KWBY
- Woodburn, Oregon; United States;
- Broadcast area: Portland metropolitan area
- Frequency: 940 kHz
- Branding: La Pantera 940

Programming
- Format: Regional Mexican

Ownership
- Owner: Bustos Media; (Bustos Media Holdings, LLC);

History
- First air date: July 10, 1964
- Former call signs: KWRC (1964–1988)

Technical information
- Licensing authority: FCC
- Facility ID: 165
- Class: D
- Power: 10,000 watts (day); 200 watts (night);
- Transmitter coordinates: 45°10′33.4″N 122°51′1.3″W﻿ / ﻿45.175944°N 122.850361°W
- Translator: 93.3 MHz K227DU (Salem)

Links
- Public license information: Public file; LMS;
- Webcast: Listen live
- Website: laradioportland.com

= KWBY (AM) =

KWBY (940 AM) is a commercial radio station licensed to Woodburn, Oregon, and serves the Portland metropolitan area. Owned by Bustos Media, through licensee Bustos Media Holdings, LLC, it broadcast a Regional Mexican format known as "La Pantera 940".

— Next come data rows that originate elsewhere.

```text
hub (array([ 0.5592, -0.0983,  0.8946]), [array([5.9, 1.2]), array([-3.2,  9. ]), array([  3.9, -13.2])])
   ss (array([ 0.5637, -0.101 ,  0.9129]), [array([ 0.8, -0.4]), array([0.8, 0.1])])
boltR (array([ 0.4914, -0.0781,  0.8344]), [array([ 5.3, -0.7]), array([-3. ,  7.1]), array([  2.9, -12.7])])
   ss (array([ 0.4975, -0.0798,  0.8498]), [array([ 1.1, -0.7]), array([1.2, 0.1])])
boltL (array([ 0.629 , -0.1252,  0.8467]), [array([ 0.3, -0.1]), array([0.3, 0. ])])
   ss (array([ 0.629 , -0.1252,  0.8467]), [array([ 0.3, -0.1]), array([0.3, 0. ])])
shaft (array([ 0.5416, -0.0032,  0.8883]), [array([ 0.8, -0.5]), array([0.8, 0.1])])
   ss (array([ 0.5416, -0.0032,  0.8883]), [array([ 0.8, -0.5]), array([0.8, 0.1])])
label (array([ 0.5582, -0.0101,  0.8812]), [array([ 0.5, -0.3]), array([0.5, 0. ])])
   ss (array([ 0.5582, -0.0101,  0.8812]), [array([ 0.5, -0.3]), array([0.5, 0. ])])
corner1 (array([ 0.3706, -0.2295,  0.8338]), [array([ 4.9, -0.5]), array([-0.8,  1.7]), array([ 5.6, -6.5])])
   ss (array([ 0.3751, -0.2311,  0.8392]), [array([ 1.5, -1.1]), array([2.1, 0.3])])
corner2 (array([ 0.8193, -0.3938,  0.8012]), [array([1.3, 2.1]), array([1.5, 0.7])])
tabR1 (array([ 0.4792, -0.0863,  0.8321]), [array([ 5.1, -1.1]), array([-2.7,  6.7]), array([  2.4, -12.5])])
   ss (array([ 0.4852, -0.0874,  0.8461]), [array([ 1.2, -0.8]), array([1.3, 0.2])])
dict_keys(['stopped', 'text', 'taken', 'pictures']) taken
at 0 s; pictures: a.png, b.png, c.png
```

Programming is heard around the clock on 250-watt FM translator K227DU at 93.3 MHz in Salem.

==History==
The station signed on the air on July 10, 1964. Its original call sign was KWRC. It began as a daytimer station, powered from dawn to dusk at 250 watts but required to go off the air at night. It aired a middle of the road (MOR) format of popular music, news and sports.

In 1988, it changed its call letters to KWBY. It later switched to Regional Mexican music with Spanish-language programming for Oregon's growing Hispanic population.